Homemade granola; not just for hippies.

Homemade granola is one of those things that is a world apart from anything you can buy in the store. Lightly sweetened chewy oats clustered with toasted nuts and plump dried fruit is what I’m talking about. Compare that to the over-sweet, pale clumps with a taste slightly reminiscent of the box they were packed in, and you’ll never go back.

Layer it with a good (read: not nonfat) plain yogurt and fresh fruit, and you’ve got a breakfast that will have you dancing out of bed and into the kitchen when your alarm goes off. Okay, maybe that’s a lofty promise. But I do promise it will be way more exciting than cheerios.

It’s a great weekend project. Not that it can’t be done on a weeknight. See, the best part about homemade granola (besides eating it) is, it really only takes about 5 minutes of hands-on time. Toss the oats and nuts together with a syrup made of melted butter, sugar and honey. Spread on a baking sheet. Put in a low-heat oven and give it a shake every 15 minutes or so. That’s it.

In theory, homemade granola will keep for a couple weeks. In theory. I have never experienced it lasting that long.

Because it gets eaten. Er… I don’t think I had to clarify that.

Another thing about making homemade granola that makes it so much fun? You don’t really have to follow the recipe. You can swap the brown sugar for maple syrup, swap the cashews for pistachios, swap the cherries for dried cranberries, blueberries, or raisins… you see, it really is a fantastic opportunity to just go wild in the kitchen. WILD.

I’m in a funny mood today. Not har har, knee-slapper funny. Just… odd. I think it is the weather. I like to blame the weather for lots of things. It is convenient. Bad hair day? The weather. Bad mood day? The weather. I just bumped your fancy car while parallel parking? The weather…

But SERIOUSLY, people. If you are in a place where Summer is gracing you with its presence, please let me know – I have a suitcase half-packed and I am ready to move at a moment’s notice with the materialization of a good suggestion. Soooo….. suggestions?

Meanwhile, since summer is evading us, we can at least bring summer to our tastebuds. Open mouth, insert Magnum bar. Silky vanilla bean ice cream enrobed in a thick layer of (GOOD!) Belgian chocolate, either white, dark, or milk. Or, if you are feeling particularly decadent, there is also the option of two layers of chocolate, with gooey caramel in between…

Be still my beating heart.

Yes, they are paying me (in ice cream, partly – om nom nom) to help them launch the world-renowned Magnum ice cream bars in Canada.

But that doesn’t mean I wouldn’t be going nuts over them anyway.
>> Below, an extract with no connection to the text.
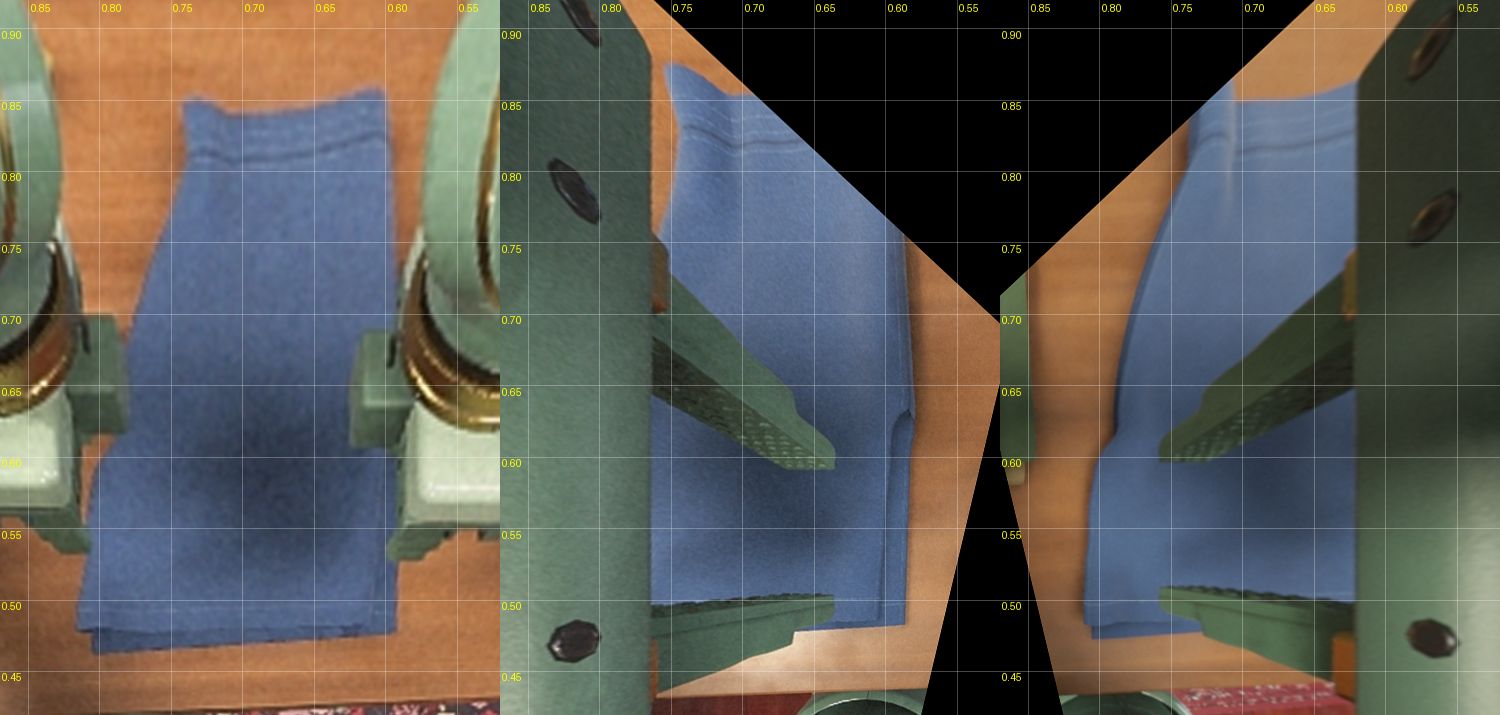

And really, I really want a Foodess reader to win the crazy amazing prize, so if you haven’t submitted a video, get your cute bum on that task, stat! There are only 39 entries so far… and SOMEBODY has got to win… and it can’t be me… but it CAN be you… and you like me… so you could take me with you on the $50,000 Holt Renfrew shopping spree and/or the $50,000 luxury vacations… right?

You should think on that. And to think clearly you need to have eaten breakfast. Enter homemade granola…

Homemade Granola

  • 2 cups large flake oats

  • 1 cup sweetened flaked coconut

  • 1 cup raw almonds

  • 1 cup raw cashews

  • 1/3 cup butter

  • 1/3 cup brown sugar

  • 2 tbsp honey

  • 1 tsp cinnamon

  • 1/2 tsp salt

  • 1/2 cup dried apricots, chopped

  • 1/2 cup dried cherries

1. Preheat oven to 325 degrees. In a large bowl, combine oats, almonds, coconut, and cashews. Set aside.

2. Heat butter in the microwave for 1-2 minutes, until melted. Stir in brown sugar, honey, cinnamon and salt. Pour the butter mixture over oat mixture and stir well to combine. Spread granola in an even layer on a large baking sheet.

3. Bake for 25-30 minutes until golden brown, stirring every 10?15 minutes. Cool completely on baking sheet for clumpy granola. Transfer to a large bowl, gently breaking up large chunks, and stir in apricots and cherries. Store in an airtight container at room temperature for up to 2 weeks.